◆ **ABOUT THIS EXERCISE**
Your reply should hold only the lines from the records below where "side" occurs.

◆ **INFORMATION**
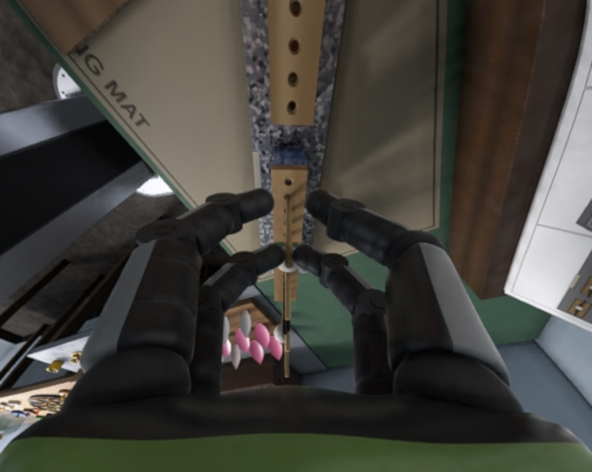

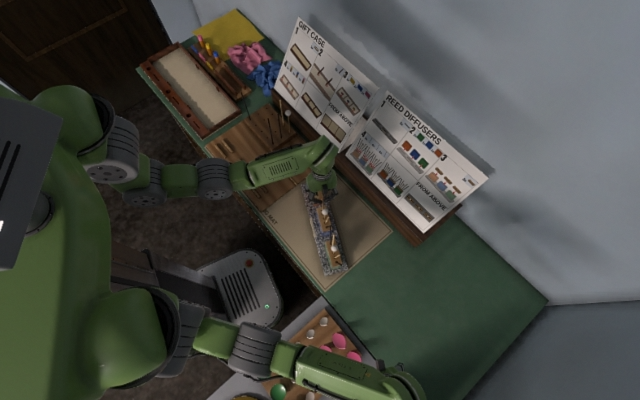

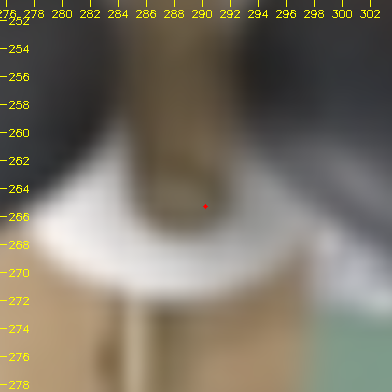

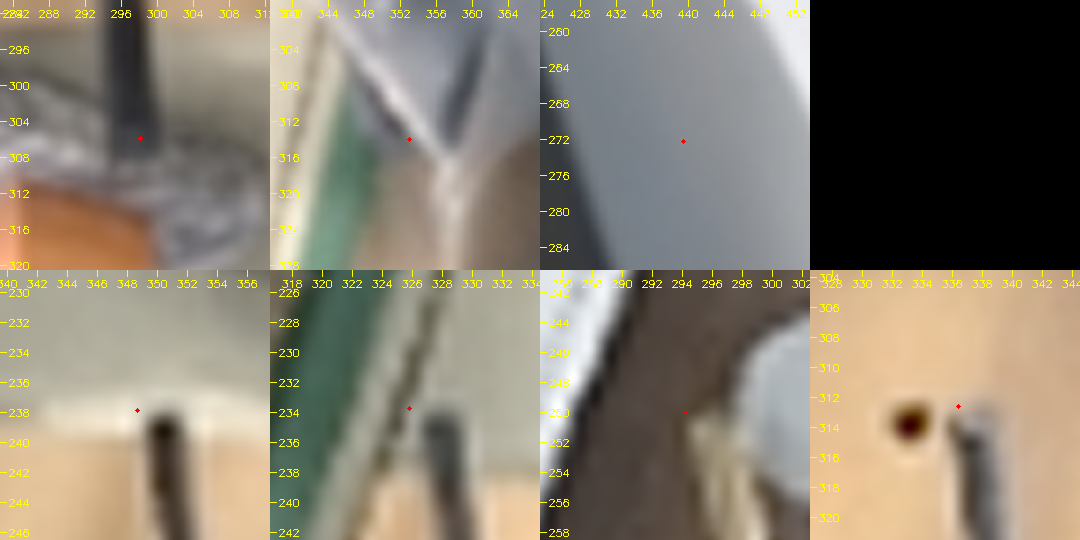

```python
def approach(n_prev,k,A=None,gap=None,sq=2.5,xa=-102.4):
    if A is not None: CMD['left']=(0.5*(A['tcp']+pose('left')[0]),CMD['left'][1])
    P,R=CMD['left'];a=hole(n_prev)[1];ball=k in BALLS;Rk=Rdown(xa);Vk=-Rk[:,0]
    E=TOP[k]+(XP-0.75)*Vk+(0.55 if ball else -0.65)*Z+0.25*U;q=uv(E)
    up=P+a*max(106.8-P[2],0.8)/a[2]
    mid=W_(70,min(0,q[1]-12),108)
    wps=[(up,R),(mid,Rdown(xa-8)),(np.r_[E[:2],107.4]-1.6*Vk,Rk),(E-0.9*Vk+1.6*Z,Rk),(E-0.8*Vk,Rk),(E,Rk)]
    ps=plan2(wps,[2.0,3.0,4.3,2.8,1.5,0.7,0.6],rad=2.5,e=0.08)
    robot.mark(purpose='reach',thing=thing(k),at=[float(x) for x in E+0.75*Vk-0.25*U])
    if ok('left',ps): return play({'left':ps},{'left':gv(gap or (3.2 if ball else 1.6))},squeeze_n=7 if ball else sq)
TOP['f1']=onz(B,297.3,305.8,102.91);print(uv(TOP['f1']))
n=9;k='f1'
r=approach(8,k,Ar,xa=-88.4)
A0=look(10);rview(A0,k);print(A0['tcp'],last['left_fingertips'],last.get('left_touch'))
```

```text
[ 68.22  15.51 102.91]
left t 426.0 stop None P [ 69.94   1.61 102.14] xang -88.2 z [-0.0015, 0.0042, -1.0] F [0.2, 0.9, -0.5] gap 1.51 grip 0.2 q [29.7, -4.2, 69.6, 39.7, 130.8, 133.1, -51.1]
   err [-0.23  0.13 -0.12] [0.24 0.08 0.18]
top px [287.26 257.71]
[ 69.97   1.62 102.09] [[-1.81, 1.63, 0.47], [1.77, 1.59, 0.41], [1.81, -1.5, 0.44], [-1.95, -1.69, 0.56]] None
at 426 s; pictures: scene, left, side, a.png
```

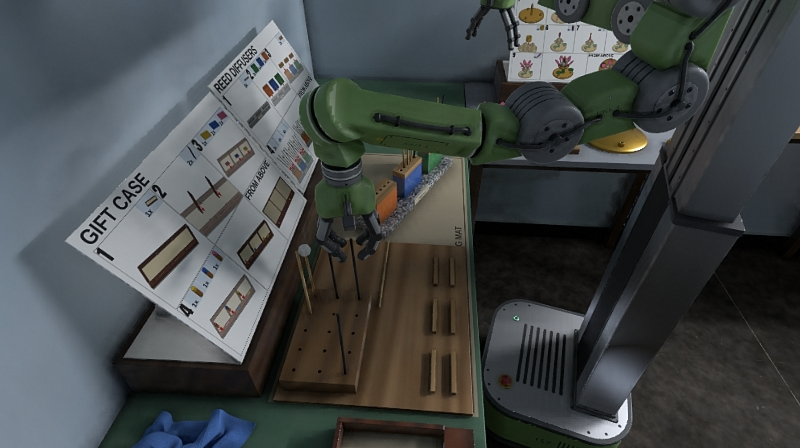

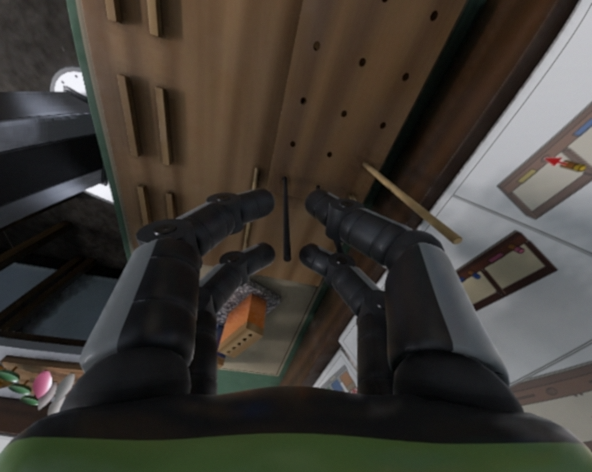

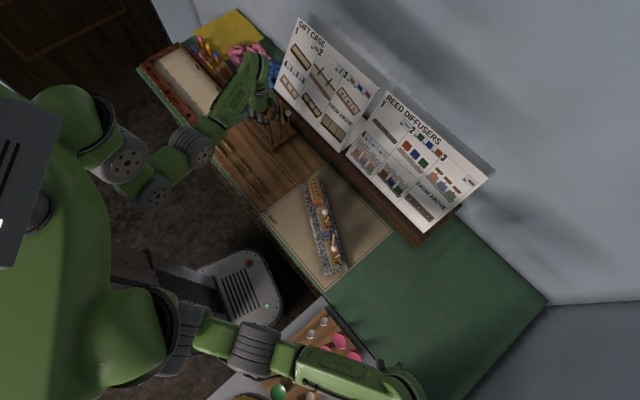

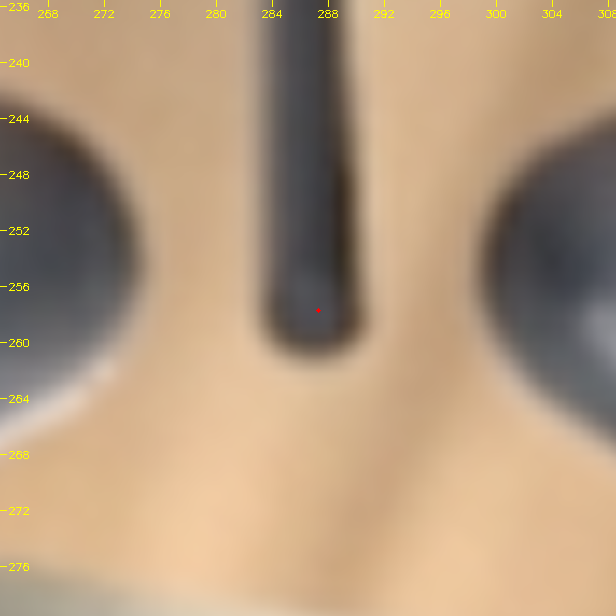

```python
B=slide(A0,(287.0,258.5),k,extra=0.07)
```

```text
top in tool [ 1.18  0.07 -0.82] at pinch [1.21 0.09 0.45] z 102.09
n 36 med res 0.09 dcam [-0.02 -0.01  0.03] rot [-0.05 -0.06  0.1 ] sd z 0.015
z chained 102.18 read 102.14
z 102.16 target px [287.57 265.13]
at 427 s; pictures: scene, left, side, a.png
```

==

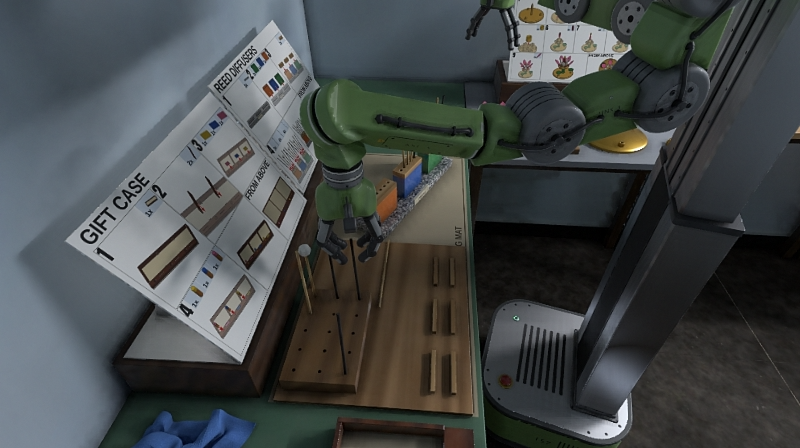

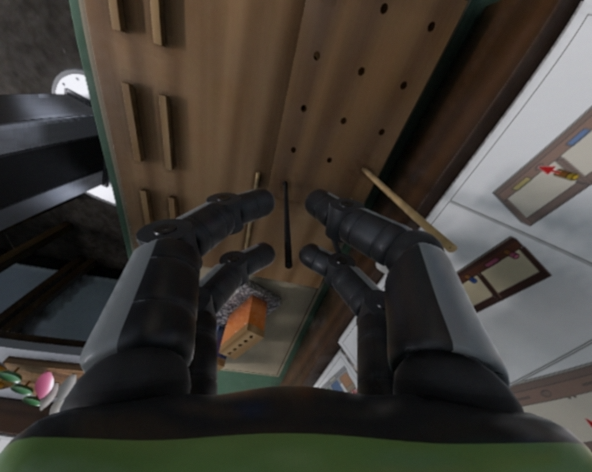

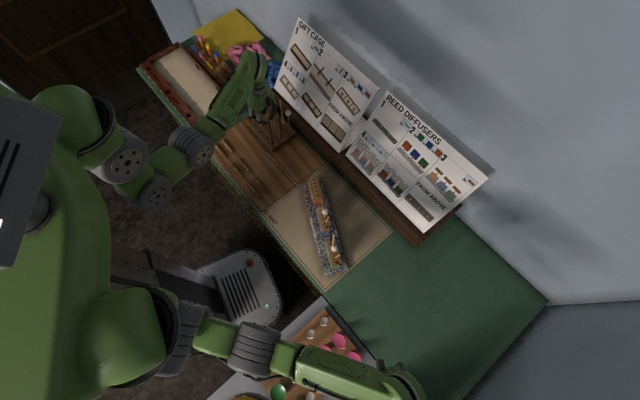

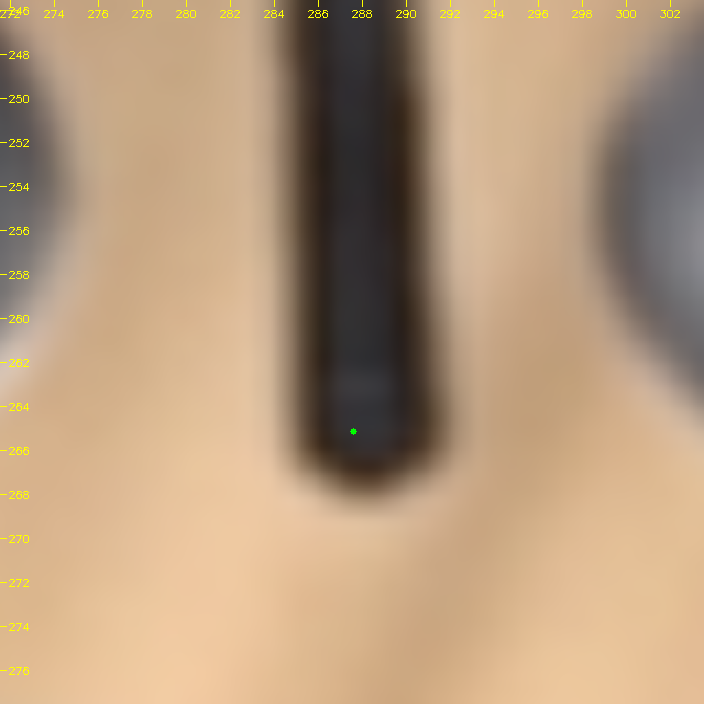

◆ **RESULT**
at 426 s; pictures: scene, left, side, a.png
at 427 s; pictures: scene, left, side, a.png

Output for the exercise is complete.